Our ward pharmacist is good. 

I would never have guessed 'fish oil'.


Sunday, October 7, 2012

The Wisdom of Admin

Friday was a big day on medical ward. Dr K's team had 12 new overnight admissions, in addition to the 20-ish patients already on the ward. He'd been up all night taking calls and required frequent caffeination. We had to break the news of cancer diagnosis to three different patients. Nobody was well enough to go home, everybody needed new medication charts / cannulae / blood transfusion consents / imaging done and it was all urgent. But we got there in the end.

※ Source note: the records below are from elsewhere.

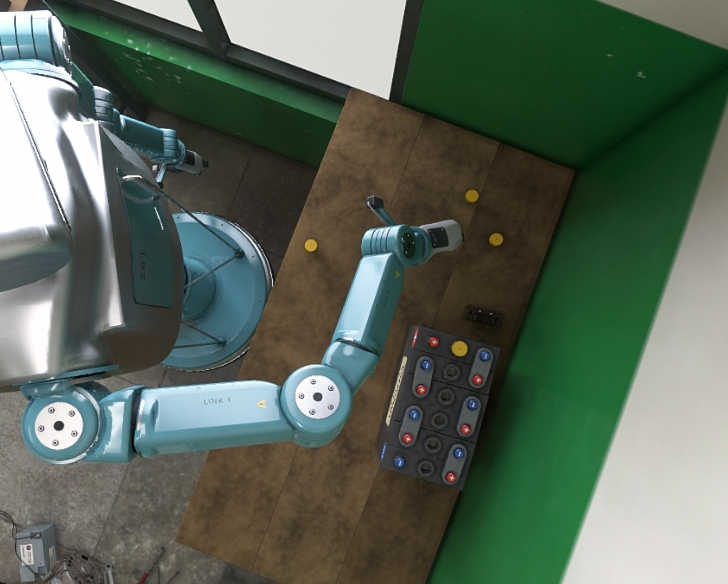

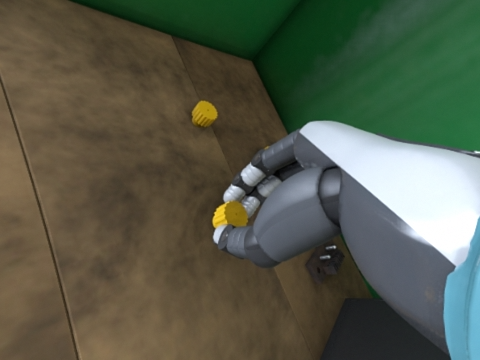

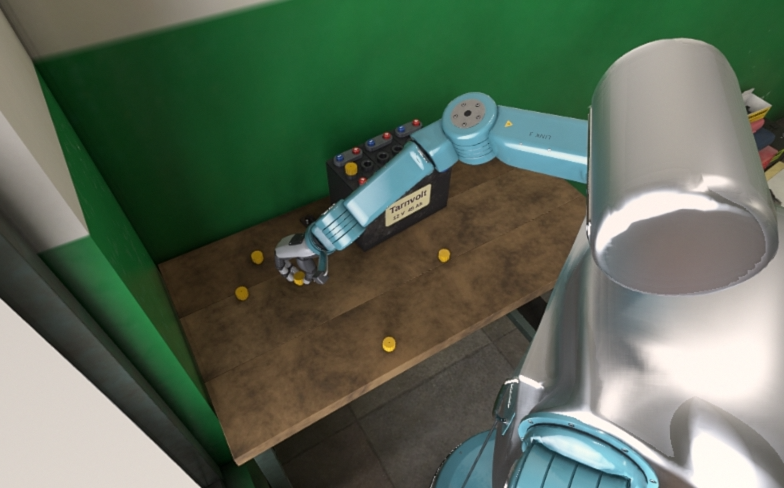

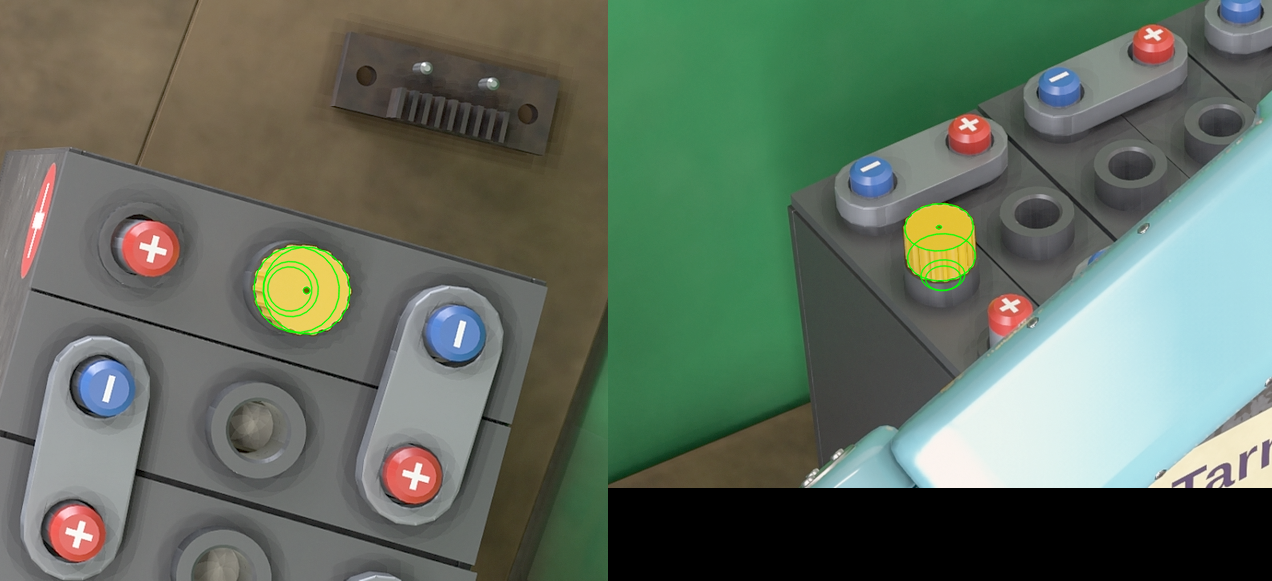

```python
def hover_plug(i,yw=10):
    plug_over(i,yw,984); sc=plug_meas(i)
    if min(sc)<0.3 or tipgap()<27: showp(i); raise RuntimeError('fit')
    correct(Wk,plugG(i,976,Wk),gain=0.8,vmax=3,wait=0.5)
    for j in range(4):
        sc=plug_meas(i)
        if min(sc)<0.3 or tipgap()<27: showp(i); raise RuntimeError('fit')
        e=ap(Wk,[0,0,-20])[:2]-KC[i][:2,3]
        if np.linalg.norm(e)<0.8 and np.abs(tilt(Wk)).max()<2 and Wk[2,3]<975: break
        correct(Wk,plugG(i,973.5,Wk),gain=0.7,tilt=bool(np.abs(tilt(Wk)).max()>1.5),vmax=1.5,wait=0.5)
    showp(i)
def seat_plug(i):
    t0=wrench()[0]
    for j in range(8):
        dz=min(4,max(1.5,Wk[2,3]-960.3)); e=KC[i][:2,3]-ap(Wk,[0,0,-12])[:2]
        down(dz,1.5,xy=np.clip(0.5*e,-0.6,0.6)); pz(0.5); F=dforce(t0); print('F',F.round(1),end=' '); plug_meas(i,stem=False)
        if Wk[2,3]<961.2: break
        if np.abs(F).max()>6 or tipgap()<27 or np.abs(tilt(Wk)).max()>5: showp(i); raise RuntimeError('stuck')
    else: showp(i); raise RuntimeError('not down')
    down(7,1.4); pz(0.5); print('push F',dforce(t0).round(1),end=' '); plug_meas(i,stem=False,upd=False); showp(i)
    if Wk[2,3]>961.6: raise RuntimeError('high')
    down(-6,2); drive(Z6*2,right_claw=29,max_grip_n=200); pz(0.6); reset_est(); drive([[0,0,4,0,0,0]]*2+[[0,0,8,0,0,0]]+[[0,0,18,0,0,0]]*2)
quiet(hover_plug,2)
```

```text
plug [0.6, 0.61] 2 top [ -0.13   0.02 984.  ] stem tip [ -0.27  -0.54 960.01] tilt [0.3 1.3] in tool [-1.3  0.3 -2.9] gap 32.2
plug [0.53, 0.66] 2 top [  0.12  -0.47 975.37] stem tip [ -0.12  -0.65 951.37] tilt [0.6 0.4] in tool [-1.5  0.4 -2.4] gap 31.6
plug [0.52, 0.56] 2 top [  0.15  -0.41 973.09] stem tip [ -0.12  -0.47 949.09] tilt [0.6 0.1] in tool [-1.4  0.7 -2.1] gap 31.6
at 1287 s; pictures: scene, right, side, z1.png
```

Then mid-afternoon we realised that Dr K wouldn't be there over the weekend, and the SMO on weekend duty wouldn't know any of the patients either, because he'd had Friday off.

Dr H, the locum who was covering the weekend, asked if I'd stay on if required. Sure. I had other plans but it made sense - I was the only one who knew the patients, and some of them were in a bad way. I'd work the weekend.

But admin looked at their computers, coughed, and said no.

Dr K, the permanent and eminent physician, marched off to request the same.

Admin looked at their computers and offered a wonderful compromise: no, they wouldn't roster the intern who knew all the patients. They dragged a surgical intern, kicking and screaming, to medical ward where he spent all of Saturday begrudging his luck. Then on Sunday they replaced him with a different unwilling victim.

I hope my patients are ok.

Friday, September 28, 2012

Instant Tea

What counts as "tea" has long been matter for contention. Tea purists will insist that only beverages brewed from the leaves of the tea plant deserve the name "tea", whereas some free thinkers believe they can add any old leaves to hot water and say they have a cup of tea. Camomile tea, mint tea, stinging nettle tea.

But I think even they would meet their match in the medical break room ...



Salt and pepper tea, anyone?

Saturday, September 22, 2012

Catheter

I put in my first urinary catheter today. Hey, I'm a late starter.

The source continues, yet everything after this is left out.